Prima di intraprendere la carriera artistica, era stato calciatore. Il soprannome di “El Ciosa” era un’eredità dei suoi anni giovanili passati a difendere i pali come portiere di calcio. Quel legame con le radici non si è mai spezzato, portandolo negli anni a valorizzare i luoghi della sua città all’interno delle proprie opere.
Bullo ha attraversato diverse stagioni del cinema italiano, lavorando con registi di rilievo e misurandosi con generi differenti.

Tra le sue interpretazioni più significative si ricordano quella in Antonio Gramsci: i giorni del carcere (1977) di Lino Del Fra e la partecipazione al film Barcamenandoci (1983) per la regia di Antonio Bido.

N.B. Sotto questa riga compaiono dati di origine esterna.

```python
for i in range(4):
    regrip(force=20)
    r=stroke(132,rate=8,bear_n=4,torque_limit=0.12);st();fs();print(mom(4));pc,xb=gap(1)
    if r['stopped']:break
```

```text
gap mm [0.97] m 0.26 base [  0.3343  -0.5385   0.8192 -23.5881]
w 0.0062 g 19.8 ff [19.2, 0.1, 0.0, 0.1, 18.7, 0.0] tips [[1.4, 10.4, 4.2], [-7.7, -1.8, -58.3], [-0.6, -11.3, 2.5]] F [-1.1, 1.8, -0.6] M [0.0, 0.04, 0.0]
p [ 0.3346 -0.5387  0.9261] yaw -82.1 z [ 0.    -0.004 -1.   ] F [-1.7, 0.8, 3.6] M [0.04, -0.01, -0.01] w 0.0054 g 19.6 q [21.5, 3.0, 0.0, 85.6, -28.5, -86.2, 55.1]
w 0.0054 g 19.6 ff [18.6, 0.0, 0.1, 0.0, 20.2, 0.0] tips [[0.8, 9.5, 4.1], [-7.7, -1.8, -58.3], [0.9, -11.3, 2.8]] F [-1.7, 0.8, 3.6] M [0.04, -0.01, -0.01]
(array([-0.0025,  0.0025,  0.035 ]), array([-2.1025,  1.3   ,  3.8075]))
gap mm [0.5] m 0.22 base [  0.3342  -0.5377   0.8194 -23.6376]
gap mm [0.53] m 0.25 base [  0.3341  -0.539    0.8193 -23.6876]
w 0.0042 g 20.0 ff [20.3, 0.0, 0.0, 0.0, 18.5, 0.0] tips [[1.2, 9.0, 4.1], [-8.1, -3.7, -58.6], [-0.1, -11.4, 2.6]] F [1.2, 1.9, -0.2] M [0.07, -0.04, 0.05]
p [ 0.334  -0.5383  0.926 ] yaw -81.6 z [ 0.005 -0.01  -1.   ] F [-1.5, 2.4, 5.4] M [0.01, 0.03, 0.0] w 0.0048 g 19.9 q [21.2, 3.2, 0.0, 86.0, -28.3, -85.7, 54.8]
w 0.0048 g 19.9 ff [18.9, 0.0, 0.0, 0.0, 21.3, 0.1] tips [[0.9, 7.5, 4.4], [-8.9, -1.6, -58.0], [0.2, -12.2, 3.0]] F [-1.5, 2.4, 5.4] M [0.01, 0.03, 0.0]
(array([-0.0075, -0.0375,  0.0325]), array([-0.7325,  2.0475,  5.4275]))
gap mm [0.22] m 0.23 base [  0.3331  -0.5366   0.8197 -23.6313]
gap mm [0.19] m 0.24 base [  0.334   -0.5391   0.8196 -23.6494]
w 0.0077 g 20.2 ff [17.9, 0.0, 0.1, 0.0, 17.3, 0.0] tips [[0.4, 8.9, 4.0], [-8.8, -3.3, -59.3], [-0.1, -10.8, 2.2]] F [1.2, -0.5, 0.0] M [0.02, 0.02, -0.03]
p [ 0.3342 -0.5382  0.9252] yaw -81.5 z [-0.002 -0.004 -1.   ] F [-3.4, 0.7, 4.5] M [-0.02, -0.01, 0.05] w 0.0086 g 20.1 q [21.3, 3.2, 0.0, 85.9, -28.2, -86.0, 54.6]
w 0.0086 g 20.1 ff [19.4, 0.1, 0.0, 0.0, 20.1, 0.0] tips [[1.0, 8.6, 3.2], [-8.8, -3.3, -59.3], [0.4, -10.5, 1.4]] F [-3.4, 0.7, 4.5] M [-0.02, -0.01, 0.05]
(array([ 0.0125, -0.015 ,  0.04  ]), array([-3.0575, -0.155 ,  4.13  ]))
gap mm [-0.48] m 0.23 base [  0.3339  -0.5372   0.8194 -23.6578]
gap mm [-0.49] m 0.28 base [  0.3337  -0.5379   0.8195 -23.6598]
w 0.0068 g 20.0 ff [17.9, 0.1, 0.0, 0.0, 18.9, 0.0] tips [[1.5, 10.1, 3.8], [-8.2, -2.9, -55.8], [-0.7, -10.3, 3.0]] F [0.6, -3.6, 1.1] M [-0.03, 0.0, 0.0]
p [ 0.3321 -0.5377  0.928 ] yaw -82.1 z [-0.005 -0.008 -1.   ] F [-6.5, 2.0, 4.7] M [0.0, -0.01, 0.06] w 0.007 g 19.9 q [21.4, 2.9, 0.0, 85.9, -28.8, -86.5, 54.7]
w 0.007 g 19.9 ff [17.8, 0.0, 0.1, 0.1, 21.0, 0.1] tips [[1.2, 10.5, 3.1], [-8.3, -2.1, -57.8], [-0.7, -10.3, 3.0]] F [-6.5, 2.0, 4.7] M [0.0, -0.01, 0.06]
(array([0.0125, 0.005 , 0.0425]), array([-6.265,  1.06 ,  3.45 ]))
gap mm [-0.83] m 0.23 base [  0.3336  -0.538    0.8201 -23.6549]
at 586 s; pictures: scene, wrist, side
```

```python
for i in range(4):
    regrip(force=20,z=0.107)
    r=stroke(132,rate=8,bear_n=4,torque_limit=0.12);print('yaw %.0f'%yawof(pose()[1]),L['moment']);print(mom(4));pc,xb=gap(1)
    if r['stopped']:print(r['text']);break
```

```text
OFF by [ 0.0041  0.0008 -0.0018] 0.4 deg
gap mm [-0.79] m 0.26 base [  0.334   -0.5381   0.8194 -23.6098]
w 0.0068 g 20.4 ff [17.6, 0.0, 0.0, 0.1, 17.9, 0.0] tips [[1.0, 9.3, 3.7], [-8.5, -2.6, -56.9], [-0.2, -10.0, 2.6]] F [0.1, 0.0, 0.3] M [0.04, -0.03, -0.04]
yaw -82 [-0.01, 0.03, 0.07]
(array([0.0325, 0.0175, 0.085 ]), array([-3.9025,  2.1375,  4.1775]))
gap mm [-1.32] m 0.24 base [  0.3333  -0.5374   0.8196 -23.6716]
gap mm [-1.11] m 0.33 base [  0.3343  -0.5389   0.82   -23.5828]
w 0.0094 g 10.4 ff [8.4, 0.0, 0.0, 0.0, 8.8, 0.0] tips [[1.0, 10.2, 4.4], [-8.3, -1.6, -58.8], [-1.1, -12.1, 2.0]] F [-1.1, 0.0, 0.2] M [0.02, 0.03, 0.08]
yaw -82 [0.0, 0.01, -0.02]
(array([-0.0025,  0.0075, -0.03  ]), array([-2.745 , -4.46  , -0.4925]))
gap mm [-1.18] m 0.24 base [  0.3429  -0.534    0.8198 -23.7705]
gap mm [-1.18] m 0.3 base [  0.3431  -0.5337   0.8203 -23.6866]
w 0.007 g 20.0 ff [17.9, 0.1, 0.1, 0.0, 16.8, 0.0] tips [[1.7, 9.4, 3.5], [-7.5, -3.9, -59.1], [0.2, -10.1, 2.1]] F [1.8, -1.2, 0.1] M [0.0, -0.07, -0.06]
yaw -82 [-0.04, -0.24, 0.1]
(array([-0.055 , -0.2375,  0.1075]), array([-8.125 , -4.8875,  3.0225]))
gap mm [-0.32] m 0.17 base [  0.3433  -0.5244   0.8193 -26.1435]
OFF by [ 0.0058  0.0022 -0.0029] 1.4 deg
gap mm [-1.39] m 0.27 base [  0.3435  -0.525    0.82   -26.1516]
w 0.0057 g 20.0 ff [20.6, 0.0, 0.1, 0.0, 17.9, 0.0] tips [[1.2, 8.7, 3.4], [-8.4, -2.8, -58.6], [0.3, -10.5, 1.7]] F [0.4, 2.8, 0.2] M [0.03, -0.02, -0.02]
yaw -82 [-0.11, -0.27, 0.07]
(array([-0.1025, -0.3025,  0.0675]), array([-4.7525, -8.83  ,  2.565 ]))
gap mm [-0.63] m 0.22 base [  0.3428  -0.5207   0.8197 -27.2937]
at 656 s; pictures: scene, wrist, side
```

Nello stesso anno, prese parte al celebre La chiave di Tinto Brass.
Dietro la macchina da presa ha firmato opere come la commedia Tutta colpa della SIP (1988), di cui fu anche protagonista nel ruolo di Luca, e Una notte che piove (1994).
Oltre al cinema, Gianfranco Bullo ha dedicato gran parte della sua vita al teatro e alla scrittura. La notizia della sua scomparsa è stata comunicata dalla nipote Marinella Barion, che ne hanno ricordato con affetto il percorso umano e professionale.